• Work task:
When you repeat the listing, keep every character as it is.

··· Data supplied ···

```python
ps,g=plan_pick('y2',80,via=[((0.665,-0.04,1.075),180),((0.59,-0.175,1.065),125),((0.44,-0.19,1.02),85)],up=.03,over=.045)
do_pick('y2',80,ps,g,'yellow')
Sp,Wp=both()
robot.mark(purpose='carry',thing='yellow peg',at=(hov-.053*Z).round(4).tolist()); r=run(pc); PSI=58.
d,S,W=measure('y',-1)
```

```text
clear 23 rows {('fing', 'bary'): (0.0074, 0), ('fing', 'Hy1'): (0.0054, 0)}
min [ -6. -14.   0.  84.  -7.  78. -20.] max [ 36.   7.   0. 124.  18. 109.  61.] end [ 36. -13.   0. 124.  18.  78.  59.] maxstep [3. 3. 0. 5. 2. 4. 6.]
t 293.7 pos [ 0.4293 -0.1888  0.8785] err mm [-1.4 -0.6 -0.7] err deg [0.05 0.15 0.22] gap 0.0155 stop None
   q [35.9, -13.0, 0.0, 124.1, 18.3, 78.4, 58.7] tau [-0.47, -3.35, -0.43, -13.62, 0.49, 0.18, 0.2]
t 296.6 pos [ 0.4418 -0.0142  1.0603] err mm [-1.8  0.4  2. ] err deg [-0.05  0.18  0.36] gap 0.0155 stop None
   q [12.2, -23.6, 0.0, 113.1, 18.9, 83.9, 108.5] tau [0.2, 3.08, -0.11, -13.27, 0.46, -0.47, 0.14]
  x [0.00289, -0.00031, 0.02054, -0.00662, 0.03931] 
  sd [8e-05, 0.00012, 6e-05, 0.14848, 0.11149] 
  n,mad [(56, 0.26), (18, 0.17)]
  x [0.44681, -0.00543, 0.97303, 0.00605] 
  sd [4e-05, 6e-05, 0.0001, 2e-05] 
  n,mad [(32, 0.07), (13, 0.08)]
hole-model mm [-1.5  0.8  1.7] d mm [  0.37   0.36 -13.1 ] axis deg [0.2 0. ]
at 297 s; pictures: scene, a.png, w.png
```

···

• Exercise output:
```python
ps,g=plan_pick('y2',80,via=[((0.665,-0.04,1.075),180),((0.59,-0.175,1.065),125),((0.44,-0.19,1.02),85)],up=.03,over=.045)
do_pick('y2',80,ps,g,'yellow')
Sp,Wp=both()
robot.mark(purpose='carry',thing='yellow peg',at=(hov-.053*Z).round(4).tolist()); r=run(pc); PSI=58.
d,S,W=measure('y',-1)
```

```text
clear 23 rows {('fing', 'bary'): (0.0074, 0), ('fing', 'Hy1'): (0.0054, 0)}
min [ -6. -14.   0.  84.  -7.  78. -20.] max [ 36.   7.   0. 124.  18. 109.  61.] end [ 36. -13.   0. 124.  18.  78.  59.] maxstep [3. 3. 0. 5. 2. 4. 6.]
t 293.7 pos [ 0.4293 -0.1888  0.8785] err mm [-1.4 -0.6 -0.7] err deg [0.05 0.15 0.22] gap 0.0155 stop None
   q [35.9, -13.0, 0.0, 124.1, 18.3, 78.4, 58.7] tau [-0.47, -3.35, -0.43, -13.62, 0.49, 0.18, 0.2]
t 296.6 pos [ 0.4418 -0.0142  1.0603] err mm [-1.8  0.4  2. ] err deg [-0.05  0.18  0.36] gap 0.0155 stop None
   q [12.2, -23.6, 0.0, 113.1, 18.9, 83.9, 108.5] tau [0.2, 3.08, -0.11, -13.27, 0.46, -0.47, 0.14]
  x [0.00289, -0.00031, 0.02054, -0.00662, 0.03931] 
  sd [8e-05, 0.00012, 6e-05, 0.14848, 0.11149] 
  n,mad [(56, 0.26), (18, 0.17)]
  x [0.44681, -0.00543, 0.97303, 0.00605] 
  sd [4e-05, 6e-05, 0.0001, 2e-05] 
  n,mad [(32, 0.07), (13, 0.08)]
hole-model mm [-1.5  0.8  1.7] d mm [  0.37   0.36 -13.1 ] axis deg [0.2 0. ]
at 297 s; pictures: scene, a.png, w.png
```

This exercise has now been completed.